Fourth, I think that we as people are generally more selfish than we like to let on. For instance, I volunteer as an escort at Planned Parenthood, but as hard as it can be I honestly get a lot of satisfaction out of it, because it finally allows me to feel as though I’m actually doing something. I think the idea that there are these ideal selfless people out there whose pure goodness overflows into flowery service to others is severely overblown. I point this out simply because Chrissy seems to be looking at her own “selfishness” in contrast to the “selflessness” of others, and it’s just not that simple.

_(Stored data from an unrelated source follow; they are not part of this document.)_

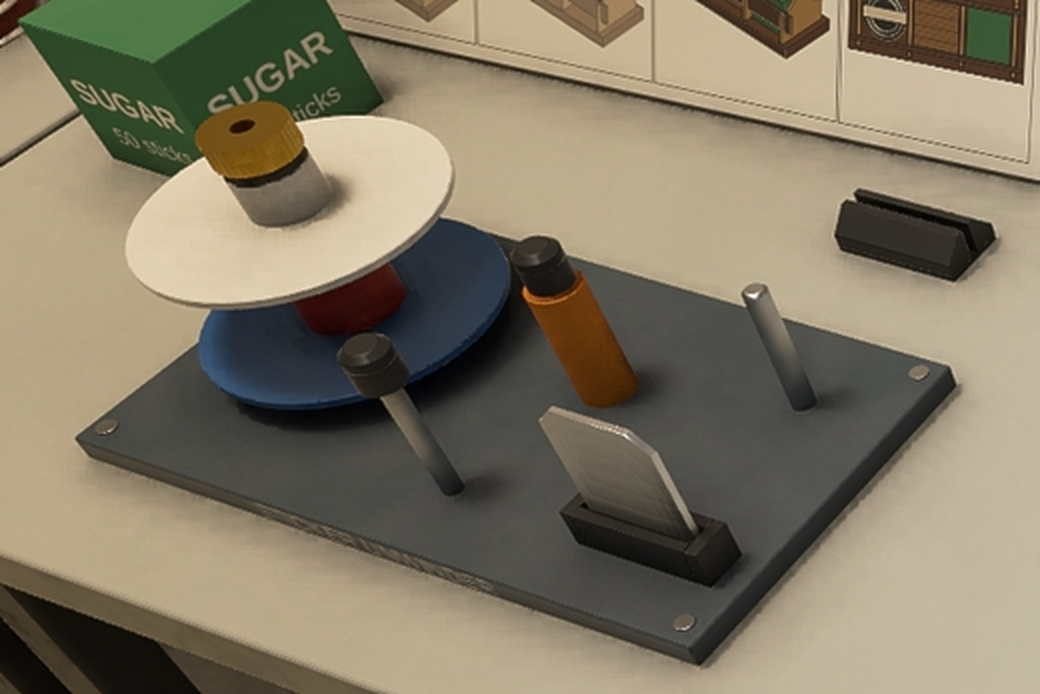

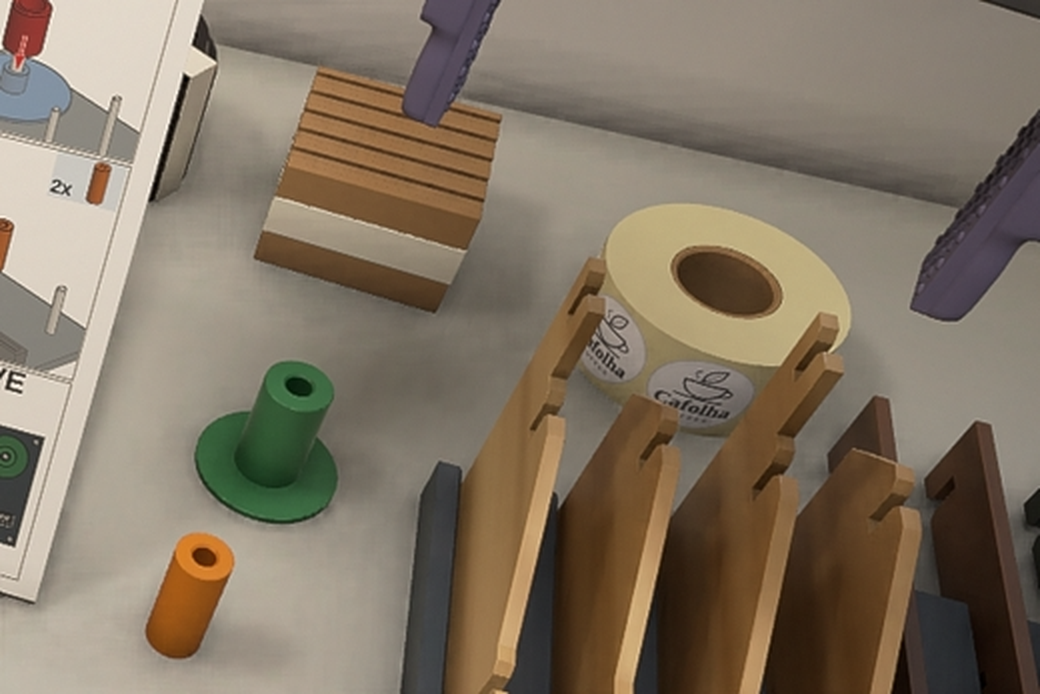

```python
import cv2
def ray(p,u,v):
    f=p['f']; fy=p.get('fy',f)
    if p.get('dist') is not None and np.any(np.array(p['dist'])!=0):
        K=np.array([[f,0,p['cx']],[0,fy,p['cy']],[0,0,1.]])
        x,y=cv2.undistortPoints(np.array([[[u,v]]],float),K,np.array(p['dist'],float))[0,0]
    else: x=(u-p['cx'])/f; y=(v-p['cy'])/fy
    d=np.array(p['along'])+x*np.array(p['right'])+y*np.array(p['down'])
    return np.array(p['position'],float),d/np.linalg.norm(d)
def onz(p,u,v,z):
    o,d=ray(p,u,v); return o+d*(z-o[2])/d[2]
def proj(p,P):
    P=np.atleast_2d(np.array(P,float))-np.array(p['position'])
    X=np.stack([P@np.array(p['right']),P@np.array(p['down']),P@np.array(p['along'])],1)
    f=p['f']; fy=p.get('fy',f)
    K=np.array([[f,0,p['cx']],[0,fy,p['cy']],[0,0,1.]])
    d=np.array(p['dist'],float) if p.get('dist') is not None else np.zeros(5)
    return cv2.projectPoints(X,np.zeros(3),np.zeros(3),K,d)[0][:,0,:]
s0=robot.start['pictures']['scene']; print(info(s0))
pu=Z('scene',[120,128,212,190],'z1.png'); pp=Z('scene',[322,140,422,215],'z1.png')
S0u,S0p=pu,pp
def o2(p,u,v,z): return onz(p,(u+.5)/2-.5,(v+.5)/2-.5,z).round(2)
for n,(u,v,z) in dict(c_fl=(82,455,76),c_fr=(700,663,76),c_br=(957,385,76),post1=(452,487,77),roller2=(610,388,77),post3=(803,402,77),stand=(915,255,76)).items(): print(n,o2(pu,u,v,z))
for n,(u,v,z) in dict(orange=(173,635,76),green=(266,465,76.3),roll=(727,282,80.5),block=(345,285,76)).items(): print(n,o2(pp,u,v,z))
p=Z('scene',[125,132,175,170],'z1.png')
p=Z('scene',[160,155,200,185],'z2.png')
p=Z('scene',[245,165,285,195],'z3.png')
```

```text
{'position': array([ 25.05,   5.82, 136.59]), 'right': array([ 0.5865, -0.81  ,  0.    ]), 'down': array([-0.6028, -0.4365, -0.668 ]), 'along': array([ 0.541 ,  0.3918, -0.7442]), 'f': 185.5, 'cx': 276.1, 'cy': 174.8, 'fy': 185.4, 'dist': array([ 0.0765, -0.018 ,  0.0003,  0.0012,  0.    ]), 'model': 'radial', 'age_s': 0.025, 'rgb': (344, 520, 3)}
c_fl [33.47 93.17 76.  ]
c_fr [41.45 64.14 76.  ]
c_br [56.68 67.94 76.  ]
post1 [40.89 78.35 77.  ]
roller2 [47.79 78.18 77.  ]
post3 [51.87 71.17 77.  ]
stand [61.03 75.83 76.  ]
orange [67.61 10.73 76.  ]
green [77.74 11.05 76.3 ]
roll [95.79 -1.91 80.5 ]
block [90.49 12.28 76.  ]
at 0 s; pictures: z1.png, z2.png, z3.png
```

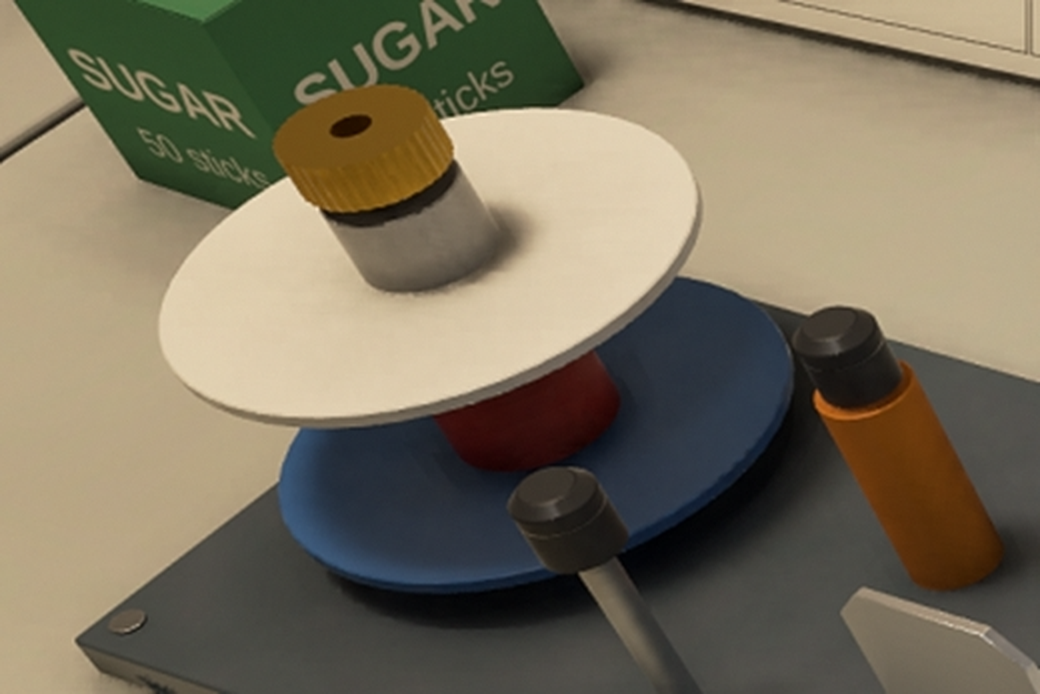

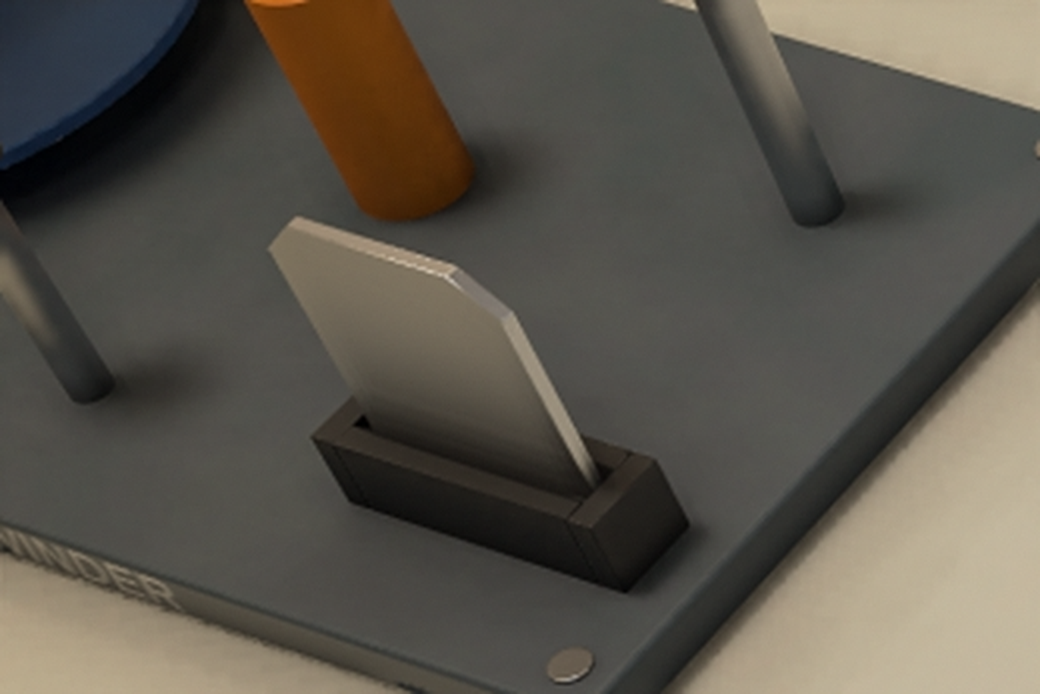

That all said, what advice would I give Chrissy? First, no, Chrissy, I don’t think you’re a terrible person. Second, I would suggest that you see the time spent on yourself as self care, as a time of learning who you are and becoming healthy and happy as an individual. But third, it seems like your “selfishness” is bothering you. I think you it might help to realize that just because you don’t have a desire to be helpful to others in one arena—you mention helping out with cooking and cleaning and childcare while visiting your parents’ home—doesn’t necessarily mean that you will have no desire to be helpful to others in any arena. Let your interests guide you. Do you like art, or animals, or yard work? Rather than trying to force yourself to help others in ways that you find unpleasant, or shove yourself into a box, simply keep your eyes open for things that line up with what you already enjoy, what interests you, and what you are passionate about.
And now I want to open the floor to everyone else. What advice or thoughts do you have for Chrissy?